Om ervoor te zorgen dat ook in de toekomst mensen nog kunnen rekenen op een pensioen, kunnen sommige fondsen het pensioen niet volledig indexeren en een aantal fondsen verlaagt zelfs het pensioen (tot maximaal zeven procent volgend jaar). Gezonde pensioenfondsen laten de pensioenuitkering wel gewoon meegroeien met de inflatie. Iedereen die pensioen ontvangt heeft al bericht gehad wat dat voor hem of haar kan gaan betekenen. Soms is dat ondanks hetgeen de PvdA bereikt heeft behoorlijk zuur, soms is er niets aan de hand.
Vanwaar dan toch de nieuwe onrust? Dat komt omdat de rekenmeester voor de huishoudens (het NIBUD) de verschillende kortingen van de verschillende pensioenfondsen heeft gemiddeld. Alle kortingen bij elkaar opgeteld leiden tot een gemiddelde korting van 0,75% voor alle gepensioneerden in 2017 ten opzichte van 2012. Voor mensen zijn de gevolgen echter heel verschillend.

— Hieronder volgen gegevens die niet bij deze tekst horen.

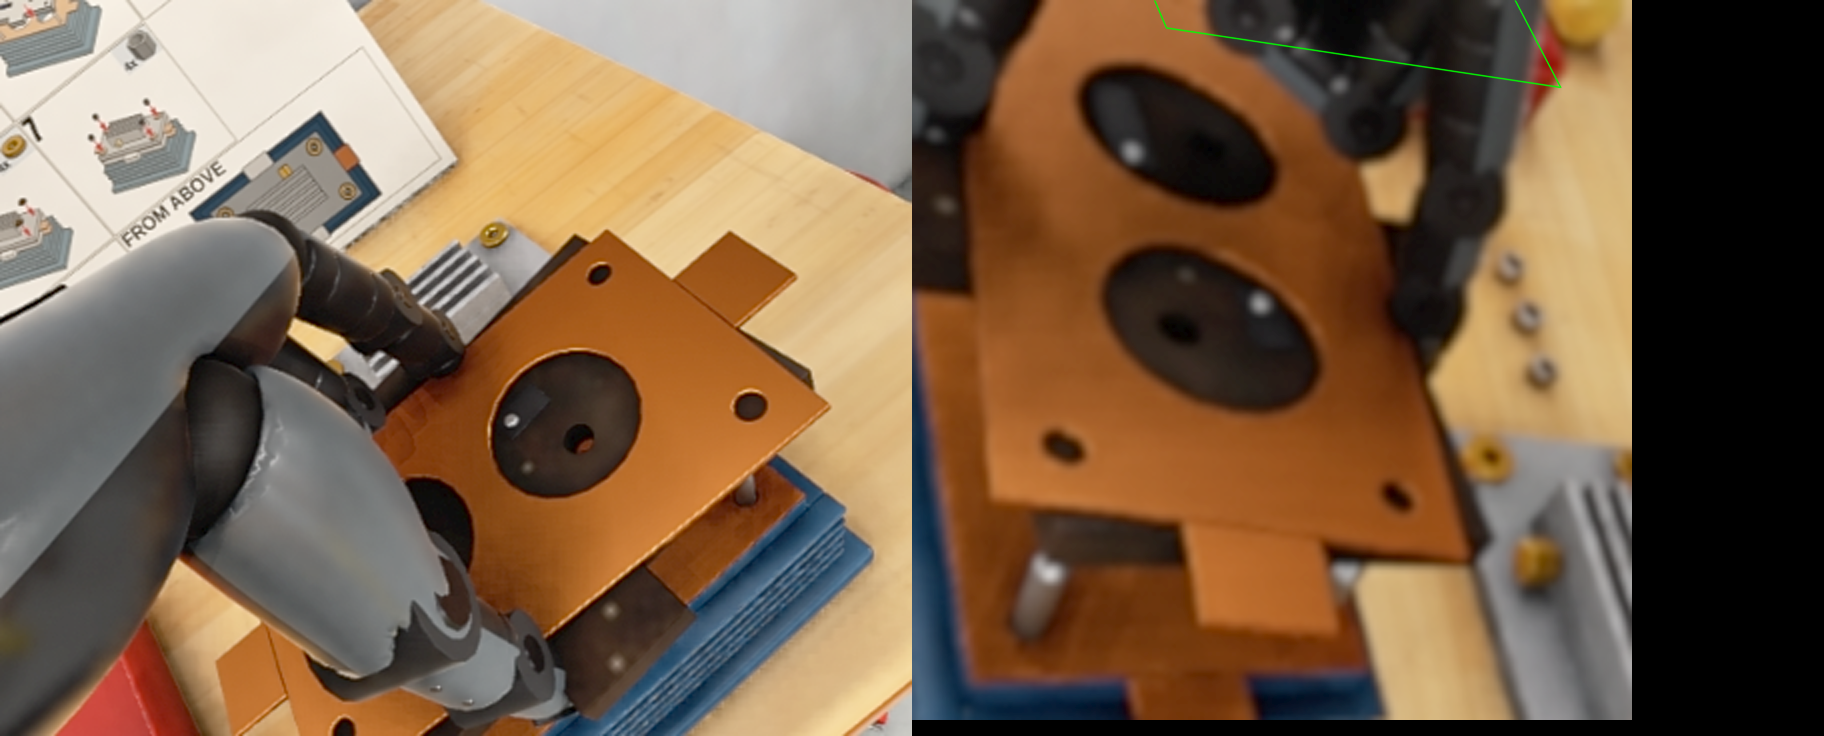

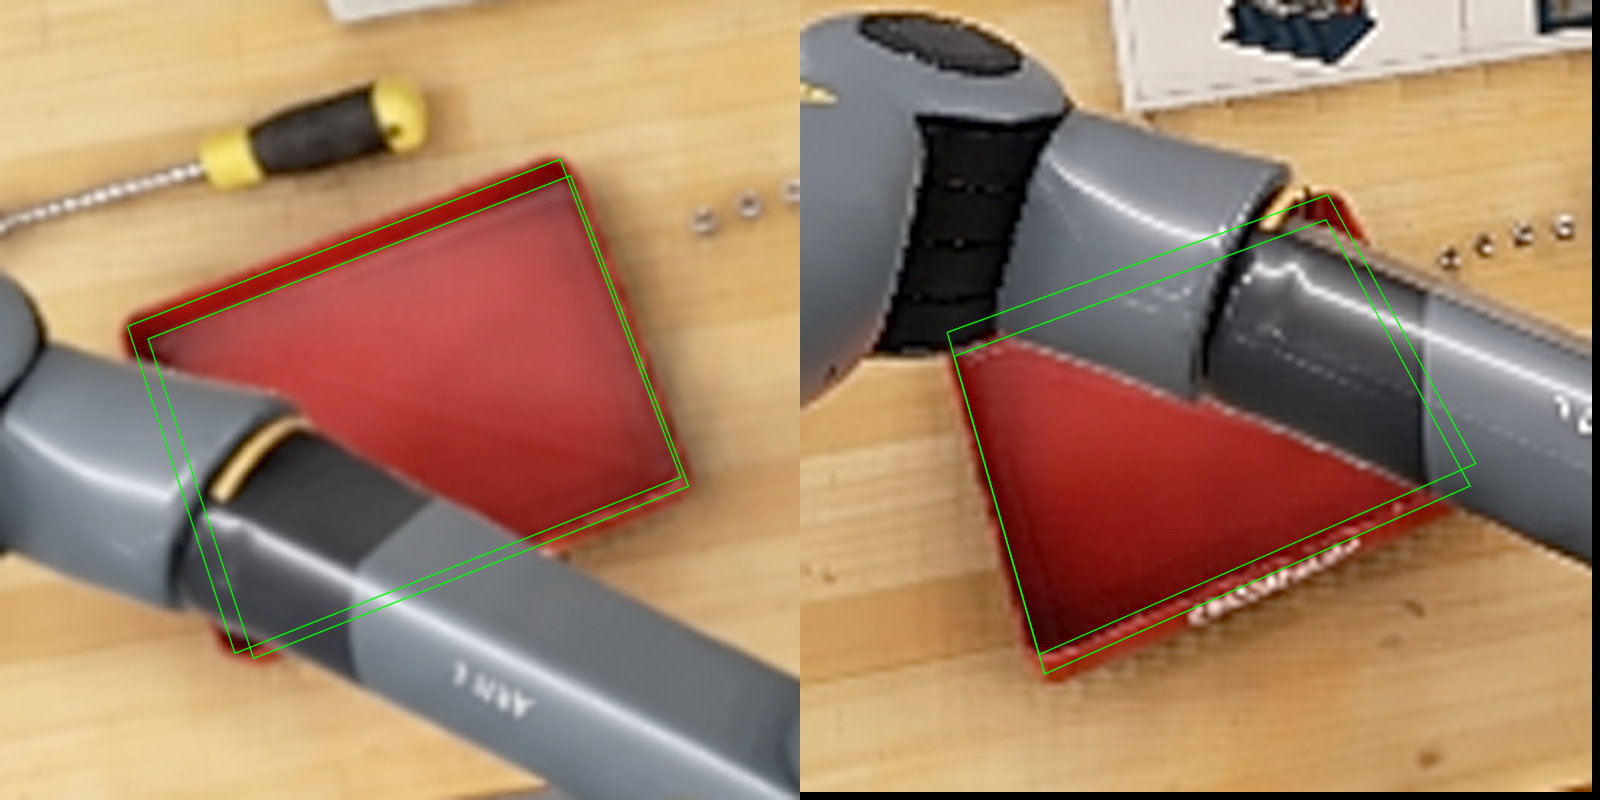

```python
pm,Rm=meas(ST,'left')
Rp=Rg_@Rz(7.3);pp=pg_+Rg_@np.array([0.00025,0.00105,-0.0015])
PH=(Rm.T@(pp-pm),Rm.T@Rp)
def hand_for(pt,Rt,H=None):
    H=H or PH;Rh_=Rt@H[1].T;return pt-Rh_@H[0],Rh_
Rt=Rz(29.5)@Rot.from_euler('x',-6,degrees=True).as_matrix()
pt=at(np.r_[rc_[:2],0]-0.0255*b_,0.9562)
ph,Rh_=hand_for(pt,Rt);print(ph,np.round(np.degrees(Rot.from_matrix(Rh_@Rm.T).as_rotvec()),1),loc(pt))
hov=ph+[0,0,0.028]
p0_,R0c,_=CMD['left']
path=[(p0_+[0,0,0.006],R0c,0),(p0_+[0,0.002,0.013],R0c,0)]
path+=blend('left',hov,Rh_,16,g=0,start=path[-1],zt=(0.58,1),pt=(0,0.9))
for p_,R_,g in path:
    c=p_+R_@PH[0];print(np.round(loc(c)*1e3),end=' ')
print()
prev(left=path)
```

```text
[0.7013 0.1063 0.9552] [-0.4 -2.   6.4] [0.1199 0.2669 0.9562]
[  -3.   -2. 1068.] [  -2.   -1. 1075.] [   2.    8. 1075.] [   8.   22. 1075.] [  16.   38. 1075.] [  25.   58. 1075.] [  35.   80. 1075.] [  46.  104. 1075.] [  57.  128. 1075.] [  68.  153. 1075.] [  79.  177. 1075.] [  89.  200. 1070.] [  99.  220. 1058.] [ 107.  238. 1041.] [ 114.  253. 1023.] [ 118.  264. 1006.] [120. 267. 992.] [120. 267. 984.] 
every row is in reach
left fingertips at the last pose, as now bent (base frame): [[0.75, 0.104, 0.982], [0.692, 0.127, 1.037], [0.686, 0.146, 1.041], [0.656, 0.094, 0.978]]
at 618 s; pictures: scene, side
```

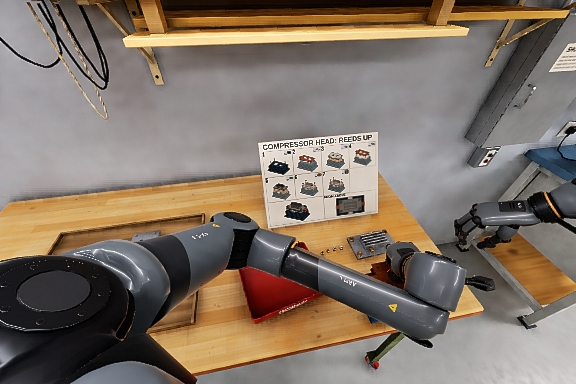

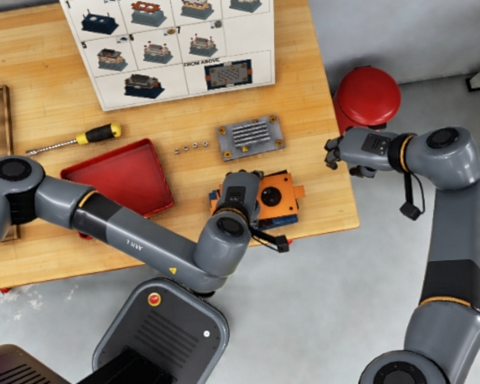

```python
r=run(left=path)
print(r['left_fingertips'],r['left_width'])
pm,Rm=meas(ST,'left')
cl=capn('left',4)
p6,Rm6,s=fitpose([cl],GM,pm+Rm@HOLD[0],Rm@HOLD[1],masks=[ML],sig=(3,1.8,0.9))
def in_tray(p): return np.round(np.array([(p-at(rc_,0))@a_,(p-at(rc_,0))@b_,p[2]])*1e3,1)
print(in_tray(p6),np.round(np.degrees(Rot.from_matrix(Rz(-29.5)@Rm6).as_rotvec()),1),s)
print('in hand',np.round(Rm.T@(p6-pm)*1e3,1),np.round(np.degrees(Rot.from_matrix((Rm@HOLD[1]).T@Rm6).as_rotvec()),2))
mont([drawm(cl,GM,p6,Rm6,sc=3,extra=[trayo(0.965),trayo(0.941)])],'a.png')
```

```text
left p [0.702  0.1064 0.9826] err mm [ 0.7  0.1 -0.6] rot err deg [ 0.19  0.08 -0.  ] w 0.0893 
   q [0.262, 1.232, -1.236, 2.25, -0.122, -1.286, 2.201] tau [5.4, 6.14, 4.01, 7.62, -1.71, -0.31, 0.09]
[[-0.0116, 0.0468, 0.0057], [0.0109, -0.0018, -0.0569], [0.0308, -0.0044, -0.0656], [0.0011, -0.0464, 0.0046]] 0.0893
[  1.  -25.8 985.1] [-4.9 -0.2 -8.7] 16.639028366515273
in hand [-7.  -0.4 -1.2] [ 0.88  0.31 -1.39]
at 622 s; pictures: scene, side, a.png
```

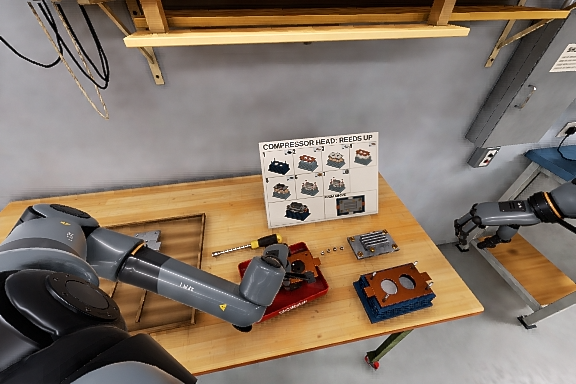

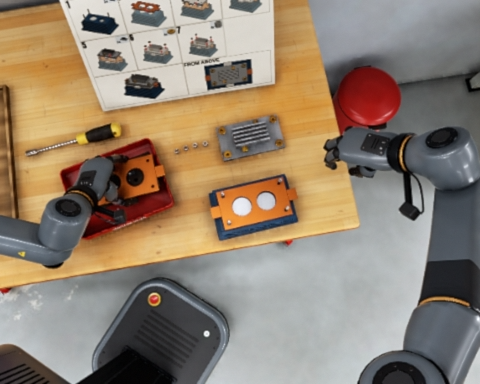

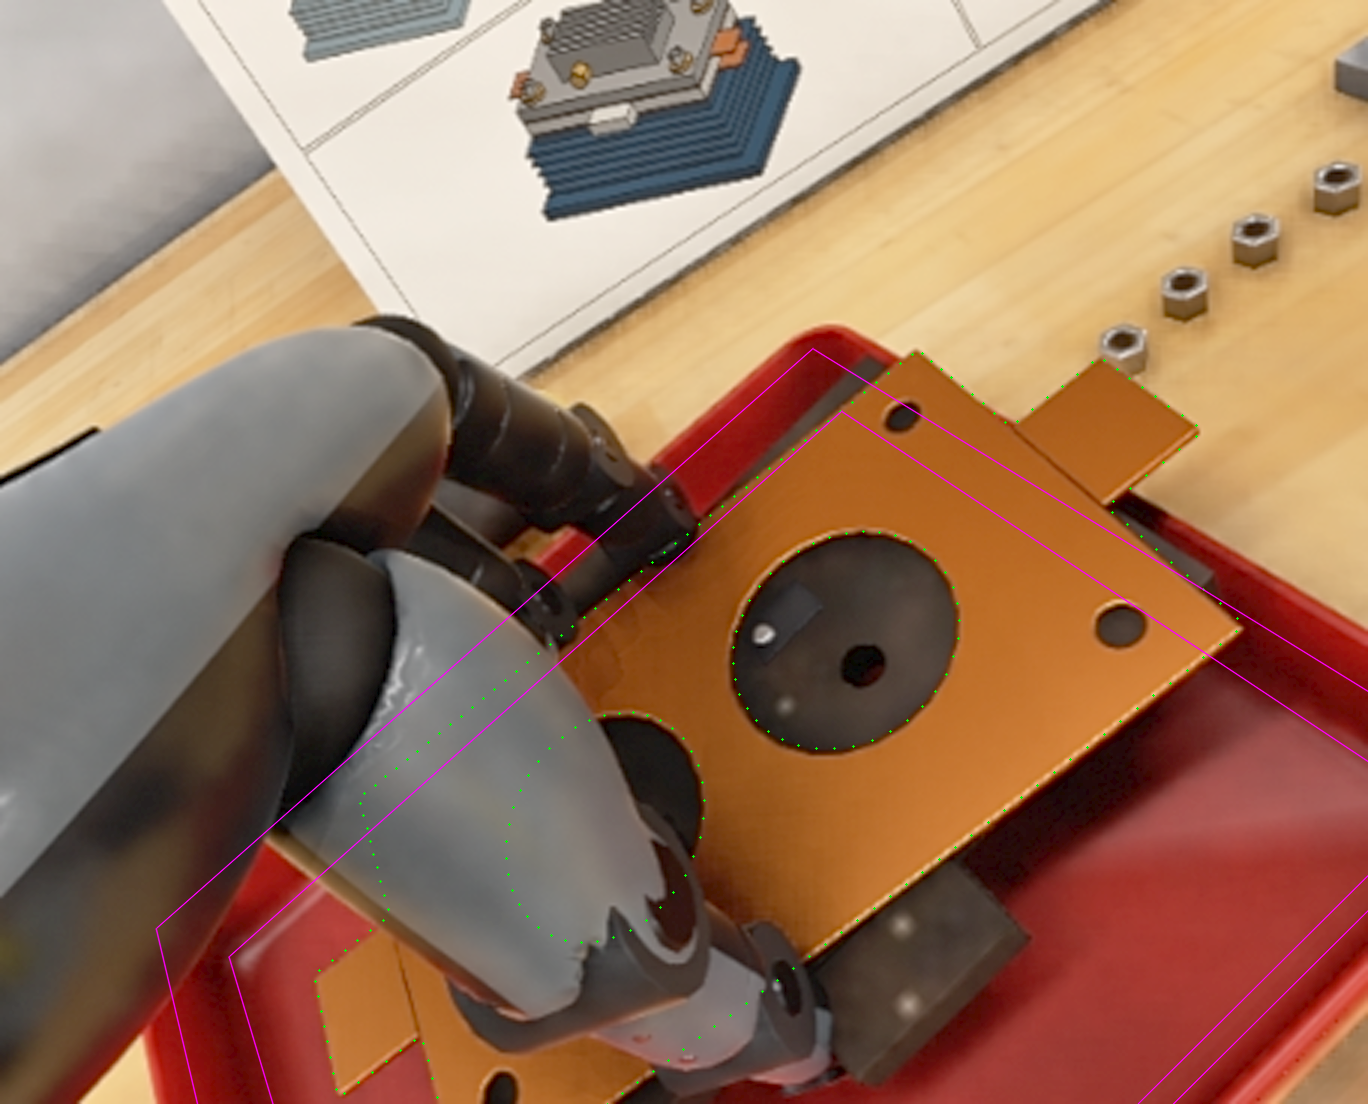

Veel mensen denken dat dit nu bovenop de korting komt waar hun pensioenfonds hen over heeft bericht. Maar dat klopt dus niet. De plannen van het kabinet hebben een klein maar eerlijk effect op de koopkracht van gepensioneerden. Mensen met alleen AOW of een klein aanvullend pensioen gaan er een beetje op vooruit. Mensen met een groot aanvullend pensioen leveren een beetje in.
Wij zullen ons de komende jaren sterk maken voor mensen met een klein pensioen. Dat deden we als PvdA door een AOW af te dwingen die stijgt als het leven duurder wordt. Dat doen we door de koopkrachteffecten van Kabinetsbeleid scherp onder de loep te nemen. Dat doen we door de spelregels voor pensioenfondsen zo op te stellen dat een goed pensioen vandaag en morgen verzekerd is. En uiteraard letten we in het bijzonder op mensen met een klein pensioen. Want eerlijk delen staat bij ons voorop.